The total commercial real estate investment volume in Europe reached €43.4bn in Q1 2019, 21% below Q1 2018 result. This result is the lowest Q1 in five years, but still above the 10-year average. The 16 largest markets monitored within this report posted a 23% decrease compared to 2018, reaching €14.7bn.

 

The majority share of investment came from offices which increased (44%) despite a decrease in the absolute in volume quarter to quarter (- 14%). The retail segment experienced the strongest decrease (-43%) as investors are very cautious about this asset class. The industrial & Logistics investment volumes also followed a downward trend (-23%), but this remains a strong result considering the record level set by Q1 2018.

 

Following 2018 trends, investment in London continued to decrease (- 23%).

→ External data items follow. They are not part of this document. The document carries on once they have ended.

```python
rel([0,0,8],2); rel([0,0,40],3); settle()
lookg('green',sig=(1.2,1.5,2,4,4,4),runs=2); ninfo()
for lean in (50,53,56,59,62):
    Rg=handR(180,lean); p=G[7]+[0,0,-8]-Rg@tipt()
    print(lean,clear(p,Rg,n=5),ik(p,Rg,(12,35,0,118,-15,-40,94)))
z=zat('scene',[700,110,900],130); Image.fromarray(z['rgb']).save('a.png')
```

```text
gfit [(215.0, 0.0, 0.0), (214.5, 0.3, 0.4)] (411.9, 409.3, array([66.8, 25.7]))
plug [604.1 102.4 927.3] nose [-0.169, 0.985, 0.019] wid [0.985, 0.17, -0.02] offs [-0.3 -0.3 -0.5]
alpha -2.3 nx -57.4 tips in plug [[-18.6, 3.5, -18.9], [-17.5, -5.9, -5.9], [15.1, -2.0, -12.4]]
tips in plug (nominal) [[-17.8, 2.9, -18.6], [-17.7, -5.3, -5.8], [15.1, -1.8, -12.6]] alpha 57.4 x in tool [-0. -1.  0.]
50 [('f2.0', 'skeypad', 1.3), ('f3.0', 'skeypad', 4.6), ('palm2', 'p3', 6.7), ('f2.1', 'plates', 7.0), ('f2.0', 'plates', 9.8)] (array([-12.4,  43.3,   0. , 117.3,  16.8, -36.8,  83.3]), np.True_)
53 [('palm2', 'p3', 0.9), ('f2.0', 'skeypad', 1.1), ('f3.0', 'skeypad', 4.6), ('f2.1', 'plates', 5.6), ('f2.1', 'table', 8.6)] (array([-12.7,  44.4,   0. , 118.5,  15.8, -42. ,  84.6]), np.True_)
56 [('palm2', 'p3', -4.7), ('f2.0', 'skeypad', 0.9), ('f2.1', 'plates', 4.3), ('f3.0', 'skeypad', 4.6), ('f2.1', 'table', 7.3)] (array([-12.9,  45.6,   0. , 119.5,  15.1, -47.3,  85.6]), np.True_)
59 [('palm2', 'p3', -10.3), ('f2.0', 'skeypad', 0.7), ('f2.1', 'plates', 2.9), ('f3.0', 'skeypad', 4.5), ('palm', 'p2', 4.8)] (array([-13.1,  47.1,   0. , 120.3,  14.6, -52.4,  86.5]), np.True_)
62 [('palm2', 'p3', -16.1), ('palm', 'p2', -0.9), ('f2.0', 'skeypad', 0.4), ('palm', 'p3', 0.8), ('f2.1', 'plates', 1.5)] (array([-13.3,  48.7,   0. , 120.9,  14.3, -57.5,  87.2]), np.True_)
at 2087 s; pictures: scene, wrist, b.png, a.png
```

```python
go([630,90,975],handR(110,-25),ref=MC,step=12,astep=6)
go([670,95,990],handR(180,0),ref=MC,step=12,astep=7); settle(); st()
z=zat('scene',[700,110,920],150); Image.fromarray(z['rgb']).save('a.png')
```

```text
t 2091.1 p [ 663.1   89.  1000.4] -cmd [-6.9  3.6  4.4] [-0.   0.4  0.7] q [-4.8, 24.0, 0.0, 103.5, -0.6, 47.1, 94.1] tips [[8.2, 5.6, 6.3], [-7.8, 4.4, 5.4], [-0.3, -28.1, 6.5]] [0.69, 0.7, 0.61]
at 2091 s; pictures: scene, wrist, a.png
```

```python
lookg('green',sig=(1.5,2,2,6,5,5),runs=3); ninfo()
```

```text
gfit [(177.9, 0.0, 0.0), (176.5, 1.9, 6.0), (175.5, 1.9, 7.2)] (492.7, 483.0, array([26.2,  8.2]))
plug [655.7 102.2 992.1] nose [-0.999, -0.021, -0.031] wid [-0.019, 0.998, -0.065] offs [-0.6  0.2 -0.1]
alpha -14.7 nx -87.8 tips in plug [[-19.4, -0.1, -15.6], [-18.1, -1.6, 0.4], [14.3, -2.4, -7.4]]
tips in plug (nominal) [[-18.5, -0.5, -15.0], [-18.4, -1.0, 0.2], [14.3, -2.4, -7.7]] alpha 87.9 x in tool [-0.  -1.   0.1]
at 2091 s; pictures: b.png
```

Brexit uncertainties plus a lack of listings across the board, particularly in the >€100m segment contributed to lower volume. Central Paris (-30%) saw a decrease due to a lack of major transactions in the office and retail sectors, but the trend should change in the coming months. As expected, most of Germany's top locations experienced a strong decrease of 37% on average: -77% for Munich, -67% for Frankfurt, -61% for Hamburg. Berlin went against the trend by hitting a new all-time high (+78%) with the capital city showing again its attraction for domestic and international investors. The Brussels market (-60%) which represents almost half the volume invested in Belgium, experienced sharp decline. Madrid’s investment market result is above Q1 2018 (+14%) with the end-of-year prospects for the city very positive. A strong decrease occurred in Amsterdam (-32%) although major office deals should be closed in the coming months that will see the volume total increase again. Dublin’s investment market experienced a decline of 31% despite the sale of Charlemont Exchange for €145m. Vienna recorded a slight decrease (-9%), though the Q1 total is still significantly above the 5-year average. Milan’s investment market experienced its second-best start to the year in 10 years (+93%), a result mainly due to activity in the office sector. Lisbon’s market was stable (-3%) and dominated by office buildings located in the CBD. Investment in Prague more than doubled compared to Q1 2018, but the rest of the year should be calmer due to a lack of products. Luxembourg’s market declined (-69%) with activity exclusively comprised of office deals. Warsaw starts the year with a strong performance (+105%) mainly due to the office segment.

 

After reaching historically low levels in 2018, most property yields have stabilized with the only exception being Prague (4.50%). The most expensive markets are found in Germany: Berlin’s prime office yield remained at 2.70%, followed by Munich (2.80%) and Frankfurt (2.95%). Paris comes after with a 3.00% prime office yield. The highest prime office yield is found in Warsaw (4.75%).